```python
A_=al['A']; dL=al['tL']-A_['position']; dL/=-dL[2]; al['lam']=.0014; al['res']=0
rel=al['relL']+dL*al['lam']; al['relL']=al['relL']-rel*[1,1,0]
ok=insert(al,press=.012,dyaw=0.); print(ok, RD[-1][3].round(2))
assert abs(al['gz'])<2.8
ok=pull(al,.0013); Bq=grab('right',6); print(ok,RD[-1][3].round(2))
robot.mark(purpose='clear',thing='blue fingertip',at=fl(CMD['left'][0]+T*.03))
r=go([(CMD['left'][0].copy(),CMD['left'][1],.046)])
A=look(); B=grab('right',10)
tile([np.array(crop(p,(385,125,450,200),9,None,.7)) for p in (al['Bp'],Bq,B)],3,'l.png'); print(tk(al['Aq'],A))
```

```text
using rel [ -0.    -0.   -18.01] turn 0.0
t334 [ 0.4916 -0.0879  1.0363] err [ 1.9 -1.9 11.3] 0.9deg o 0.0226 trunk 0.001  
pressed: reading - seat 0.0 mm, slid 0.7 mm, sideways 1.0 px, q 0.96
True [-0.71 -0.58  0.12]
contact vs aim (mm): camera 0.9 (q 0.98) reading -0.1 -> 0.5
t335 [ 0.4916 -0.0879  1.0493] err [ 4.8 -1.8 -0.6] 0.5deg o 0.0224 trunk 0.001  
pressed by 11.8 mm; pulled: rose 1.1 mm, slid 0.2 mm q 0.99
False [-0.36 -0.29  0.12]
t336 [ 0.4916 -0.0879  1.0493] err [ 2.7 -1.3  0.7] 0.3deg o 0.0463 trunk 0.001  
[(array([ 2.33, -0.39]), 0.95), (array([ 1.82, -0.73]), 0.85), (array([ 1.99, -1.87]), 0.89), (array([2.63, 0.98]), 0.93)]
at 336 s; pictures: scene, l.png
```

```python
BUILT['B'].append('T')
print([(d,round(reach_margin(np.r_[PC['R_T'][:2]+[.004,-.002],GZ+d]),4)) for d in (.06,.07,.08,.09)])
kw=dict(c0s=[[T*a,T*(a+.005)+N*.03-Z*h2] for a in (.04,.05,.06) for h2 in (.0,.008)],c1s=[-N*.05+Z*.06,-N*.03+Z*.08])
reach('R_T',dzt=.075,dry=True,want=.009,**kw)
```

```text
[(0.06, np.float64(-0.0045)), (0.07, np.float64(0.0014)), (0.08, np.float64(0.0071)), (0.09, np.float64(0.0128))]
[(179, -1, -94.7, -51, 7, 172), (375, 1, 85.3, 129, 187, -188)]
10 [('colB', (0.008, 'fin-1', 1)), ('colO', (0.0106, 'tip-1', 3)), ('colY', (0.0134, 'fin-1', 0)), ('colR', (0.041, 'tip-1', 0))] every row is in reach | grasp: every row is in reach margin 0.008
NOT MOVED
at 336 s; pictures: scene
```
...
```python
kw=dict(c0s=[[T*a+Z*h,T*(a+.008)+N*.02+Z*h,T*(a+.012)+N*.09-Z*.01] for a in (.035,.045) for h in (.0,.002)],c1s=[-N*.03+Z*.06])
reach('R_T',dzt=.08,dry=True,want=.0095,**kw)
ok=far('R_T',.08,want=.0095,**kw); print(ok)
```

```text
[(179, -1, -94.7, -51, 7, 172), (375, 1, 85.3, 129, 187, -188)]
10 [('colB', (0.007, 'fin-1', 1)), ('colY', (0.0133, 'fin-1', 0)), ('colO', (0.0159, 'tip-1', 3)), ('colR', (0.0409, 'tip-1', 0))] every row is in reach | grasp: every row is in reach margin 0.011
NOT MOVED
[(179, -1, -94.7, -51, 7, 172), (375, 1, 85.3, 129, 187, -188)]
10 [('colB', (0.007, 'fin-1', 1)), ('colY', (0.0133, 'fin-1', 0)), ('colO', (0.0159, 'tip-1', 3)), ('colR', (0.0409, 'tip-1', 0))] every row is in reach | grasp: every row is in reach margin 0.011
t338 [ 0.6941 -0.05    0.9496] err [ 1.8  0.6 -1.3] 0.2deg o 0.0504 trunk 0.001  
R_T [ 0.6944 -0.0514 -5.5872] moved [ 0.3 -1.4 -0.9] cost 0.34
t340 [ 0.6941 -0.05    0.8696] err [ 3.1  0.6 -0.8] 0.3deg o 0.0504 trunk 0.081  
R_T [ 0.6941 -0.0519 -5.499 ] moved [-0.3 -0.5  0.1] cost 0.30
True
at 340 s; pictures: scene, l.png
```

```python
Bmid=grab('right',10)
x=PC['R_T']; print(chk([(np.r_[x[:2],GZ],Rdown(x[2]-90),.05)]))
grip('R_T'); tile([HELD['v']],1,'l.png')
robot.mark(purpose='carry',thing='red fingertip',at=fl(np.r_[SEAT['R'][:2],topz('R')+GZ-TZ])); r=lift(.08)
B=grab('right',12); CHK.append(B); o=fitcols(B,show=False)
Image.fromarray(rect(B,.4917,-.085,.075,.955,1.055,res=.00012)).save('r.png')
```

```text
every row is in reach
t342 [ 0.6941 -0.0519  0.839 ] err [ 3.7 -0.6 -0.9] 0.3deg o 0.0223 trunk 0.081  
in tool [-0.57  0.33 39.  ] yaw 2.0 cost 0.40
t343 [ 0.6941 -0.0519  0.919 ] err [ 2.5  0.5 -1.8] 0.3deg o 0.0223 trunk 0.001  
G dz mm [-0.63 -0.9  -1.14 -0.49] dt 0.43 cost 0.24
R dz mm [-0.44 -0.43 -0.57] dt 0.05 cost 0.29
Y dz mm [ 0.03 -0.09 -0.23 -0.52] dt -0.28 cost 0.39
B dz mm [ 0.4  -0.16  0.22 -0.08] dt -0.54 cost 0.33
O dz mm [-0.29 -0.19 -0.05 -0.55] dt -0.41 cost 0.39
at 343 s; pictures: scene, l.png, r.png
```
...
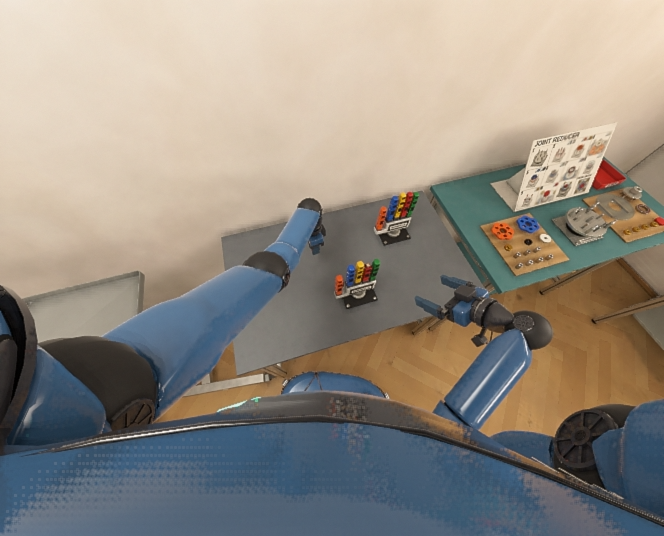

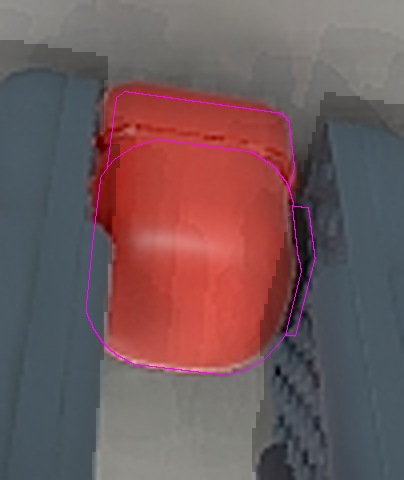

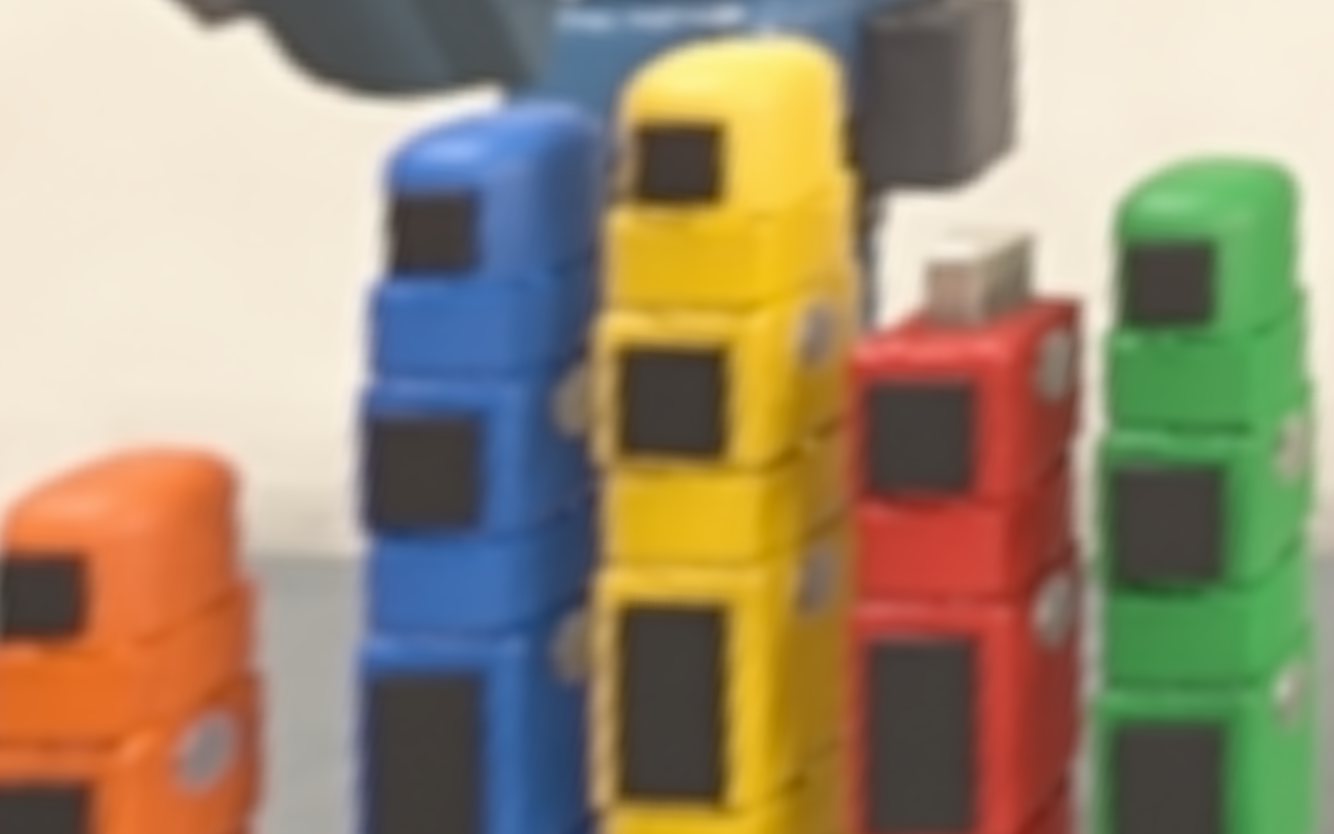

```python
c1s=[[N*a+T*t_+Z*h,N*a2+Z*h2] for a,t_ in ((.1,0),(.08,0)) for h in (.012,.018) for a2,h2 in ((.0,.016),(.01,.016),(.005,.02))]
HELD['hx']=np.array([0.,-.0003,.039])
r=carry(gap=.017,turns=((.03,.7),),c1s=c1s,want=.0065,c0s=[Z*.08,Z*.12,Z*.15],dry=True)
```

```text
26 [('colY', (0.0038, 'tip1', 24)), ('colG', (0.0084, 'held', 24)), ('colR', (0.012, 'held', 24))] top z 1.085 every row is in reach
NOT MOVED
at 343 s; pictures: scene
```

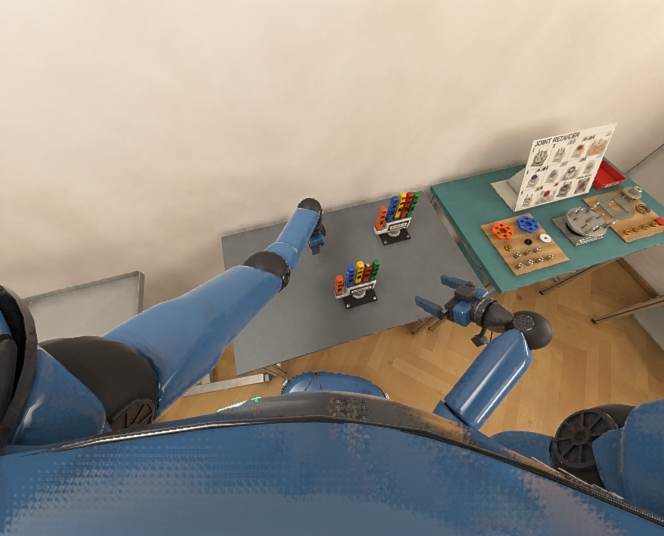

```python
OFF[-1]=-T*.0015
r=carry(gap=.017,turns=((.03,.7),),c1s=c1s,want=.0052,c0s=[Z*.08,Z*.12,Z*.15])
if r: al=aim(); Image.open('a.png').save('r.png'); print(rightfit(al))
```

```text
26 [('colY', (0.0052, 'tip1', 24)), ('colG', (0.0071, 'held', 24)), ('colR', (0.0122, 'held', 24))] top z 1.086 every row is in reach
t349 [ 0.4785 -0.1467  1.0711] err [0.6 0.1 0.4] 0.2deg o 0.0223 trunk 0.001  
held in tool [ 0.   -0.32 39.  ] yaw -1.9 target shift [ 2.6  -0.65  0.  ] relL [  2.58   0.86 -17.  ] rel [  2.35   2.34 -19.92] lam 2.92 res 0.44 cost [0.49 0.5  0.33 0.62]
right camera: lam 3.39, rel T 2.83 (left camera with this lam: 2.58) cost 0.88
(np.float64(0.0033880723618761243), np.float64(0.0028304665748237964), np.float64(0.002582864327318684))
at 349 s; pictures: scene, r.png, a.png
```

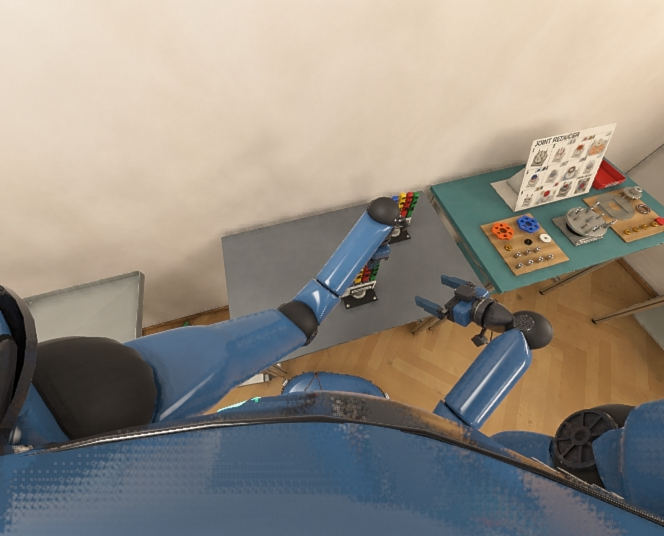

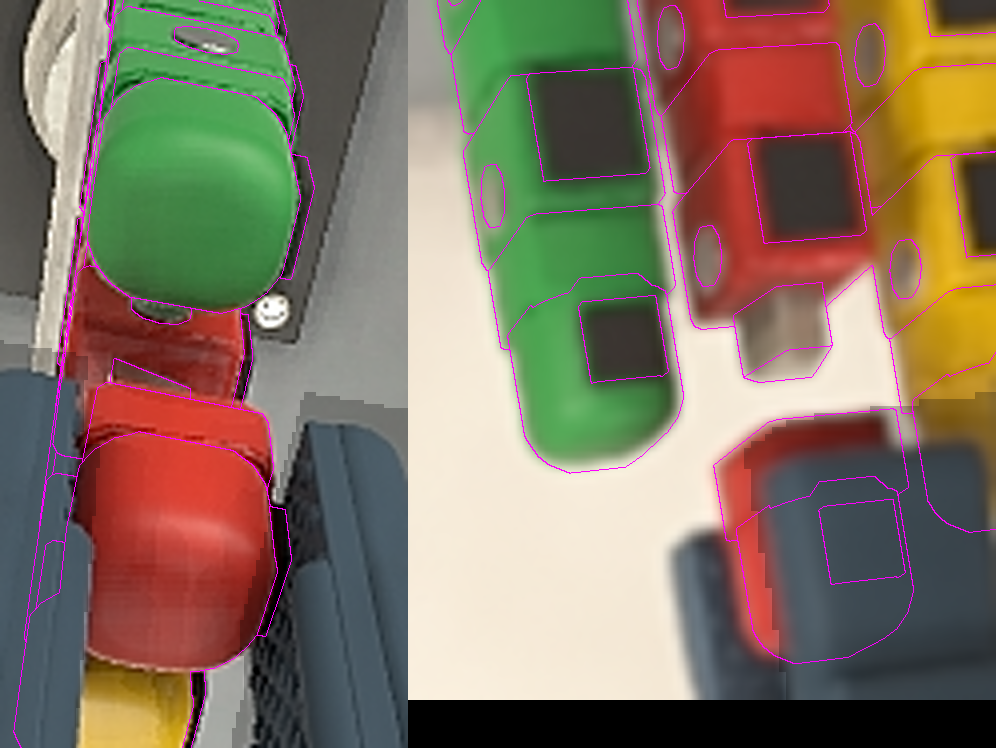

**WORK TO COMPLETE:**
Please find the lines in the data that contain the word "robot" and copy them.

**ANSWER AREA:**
robot.mark(purpose='clear',thing='blue fingertip',at=fl(CMD['left'][0]+T*.03))
robot.mark(purpose='carry',thing='red fingertip',at=fl(np.r_[SEAT['R'][:2],topz('R')+GZ-TZ])); r=lift(.08)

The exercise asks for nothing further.